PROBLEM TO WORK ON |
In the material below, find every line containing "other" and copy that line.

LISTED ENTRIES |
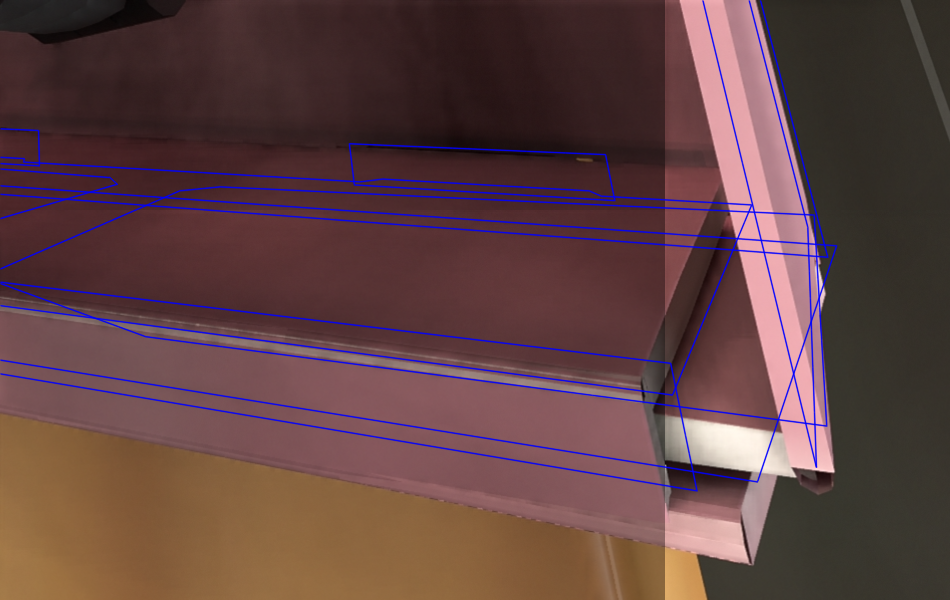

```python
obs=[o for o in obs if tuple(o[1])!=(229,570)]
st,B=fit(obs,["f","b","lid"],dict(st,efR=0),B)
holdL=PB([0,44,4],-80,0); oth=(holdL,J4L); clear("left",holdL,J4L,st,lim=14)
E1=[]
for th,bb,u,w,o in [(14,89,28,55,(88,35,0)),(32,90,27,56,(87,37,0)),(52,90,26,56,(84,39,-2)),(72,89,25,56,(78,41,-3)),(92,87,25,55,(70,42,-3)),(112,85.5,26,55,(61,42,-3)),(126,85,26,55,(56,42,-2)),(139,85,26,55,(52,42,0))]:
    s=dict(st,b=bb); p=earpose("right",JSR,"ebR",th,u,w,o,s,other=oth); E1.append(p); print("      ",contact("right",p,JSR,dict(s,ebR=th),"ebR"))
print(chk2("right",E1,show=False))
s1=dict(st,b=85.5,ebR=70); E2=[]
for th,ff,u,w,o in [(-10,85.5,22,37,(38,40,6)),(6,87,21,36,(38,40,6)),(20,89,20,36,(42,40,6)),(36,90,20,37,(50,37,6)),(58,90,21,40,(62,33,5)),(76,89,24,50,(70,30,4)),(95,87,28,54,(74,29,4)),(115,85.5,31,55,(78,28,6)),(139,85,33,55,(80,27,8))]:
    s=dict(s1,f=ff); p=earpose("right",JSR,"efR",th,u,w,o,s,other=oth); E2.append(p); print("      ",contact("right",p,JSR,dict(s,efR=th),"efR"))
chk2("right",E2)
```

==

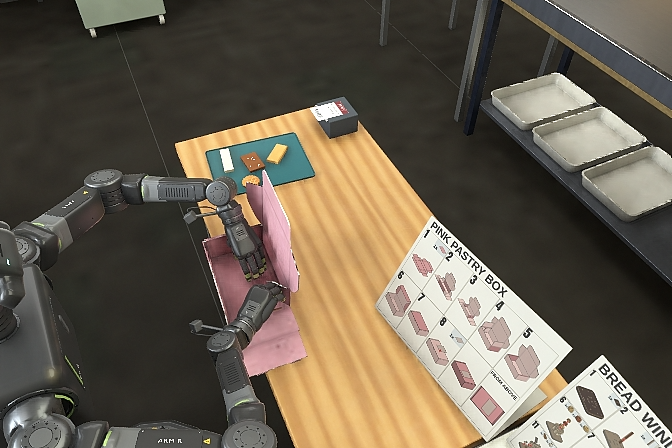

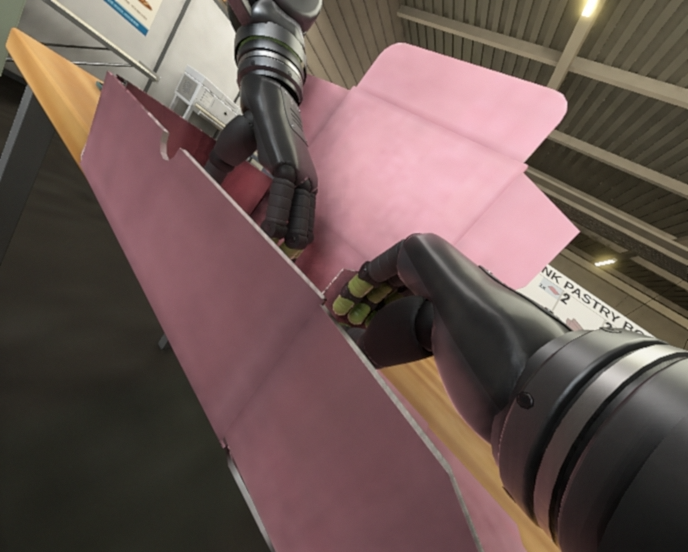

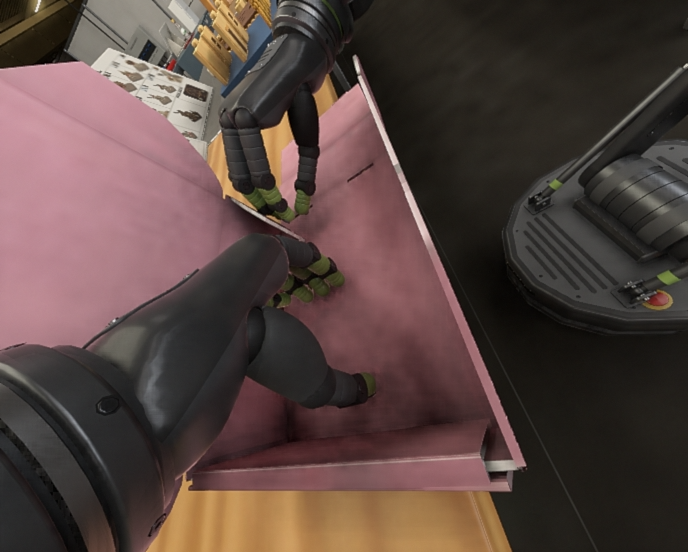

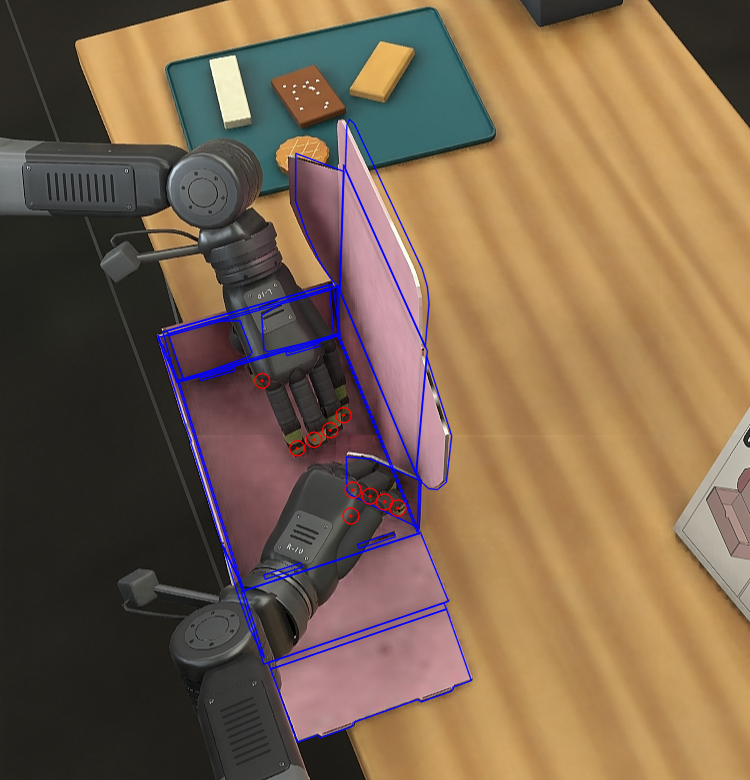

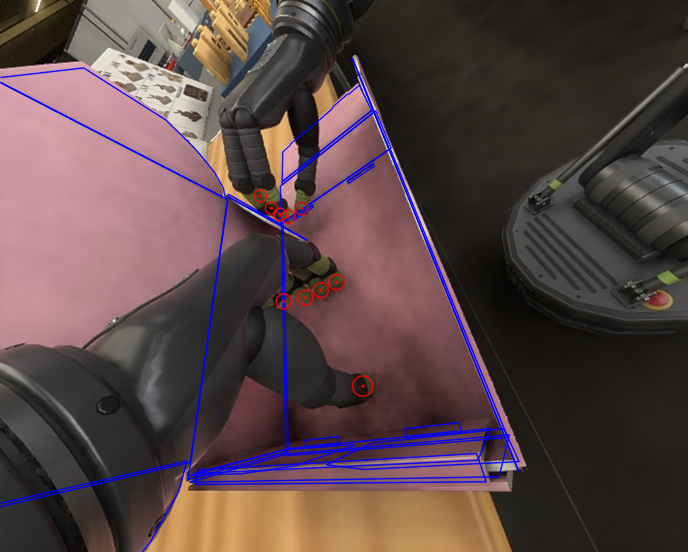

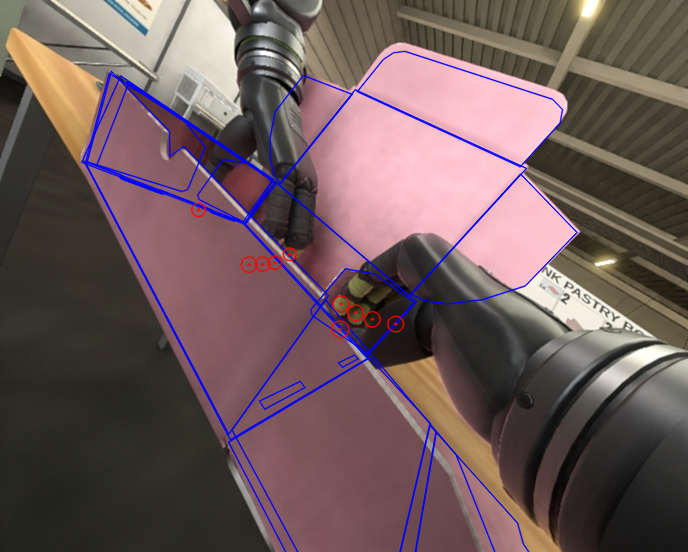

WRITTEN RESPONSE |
    s=dict(st,b=bb); p=earpose("right",JSR,"ebR",th,u,w,o,s,other=oth); E1.append(p); print("      ",contact("right",p,JSR,dict(s,ebR=th),"ebR"))
    s=dict(s1,f=ff); p=earpose("right",JSR,"efR",th,u,w,o,s,other=oth); E2.append(p); print("      ",contact("right",p,JSR,dict(s,efR=th),"efR"))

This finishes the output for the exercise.